Outcomes of Open Versus Laparoscopic Appendectomy in the United States, 1998-2002
Objective: Compare outcomes between open and laparoscopic appendectomy based on the data from a representative nationwide administrative database.
Design: Retrospective review of the Nationwide Inpatient Sample (NIS) database for 1998-2002.
Setting: Results are generalizable to all US non-federal acute care hospitals.
Patients: Patients were identified based on the appropriate ICD-9 diagnostic codes for the primary procedure during the index admission. Weighted analysis yielded an estimated 1,213,110 appendectomies.
Main Outcome Measures: Primary outcome measures were in-hospital mortality, in-hospital complications, and length of stay.
Results: After adjusting for co-morbidities, including diabetes, hypertension, chronic renal failure, COPD, and patient demographics, laparoscopic appendectomy was associated with lower in-hospital mortality (OR 0.48, [0.31, 0.74] p<0.0001), shorter length of stay (3.37 vs. 2.41 days, p<0.0001), lower risk of postoperative infectious complications (OR 0.61 [0.55, 0.68] p<0.0001), and pulmonary complications (OR 0.9 [0.82, 0.99] p=0.026).

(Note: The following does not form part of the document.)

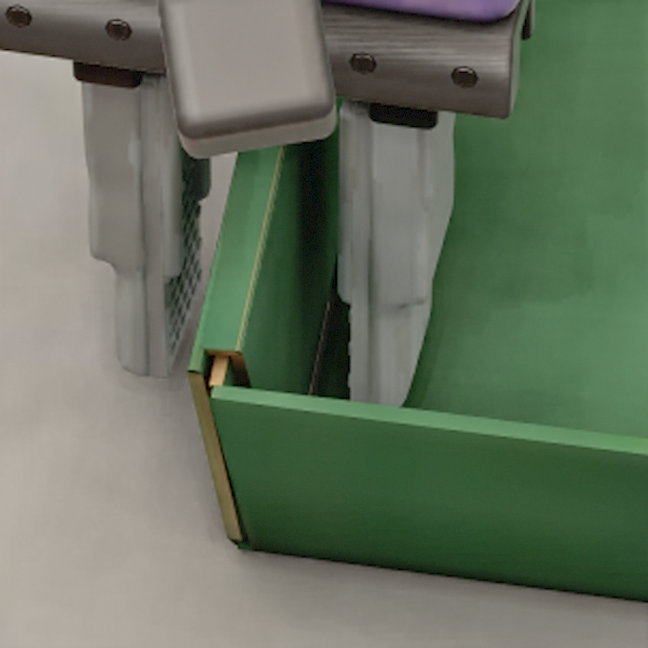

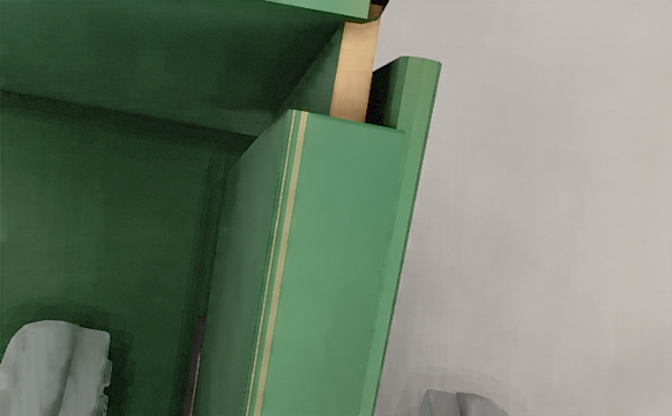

Laparoscopic appendectomy was associated with increased risk of postoperative fever (OR 1.1 [1.01, 1.21] p=0.036) and bleeding during the procedure (OR 2.6 [2.1, 3.1] p<0.0001), but no increase in risk of perioperative blood transfusions (OR 0.94 [0.81 1.1] p=0.38).
Conclusion: This observational study of a large patient population suggests that laparoscopic appendectomy confers several advantages over open appendectomy, including reductions in mortality, length of stay, and post-operative infectious and pulmonary complications. Laparoscopic appendectomy is associated with increased risk of intra-operative bleeding, but this does not appear to increase the likelihood of transfusion.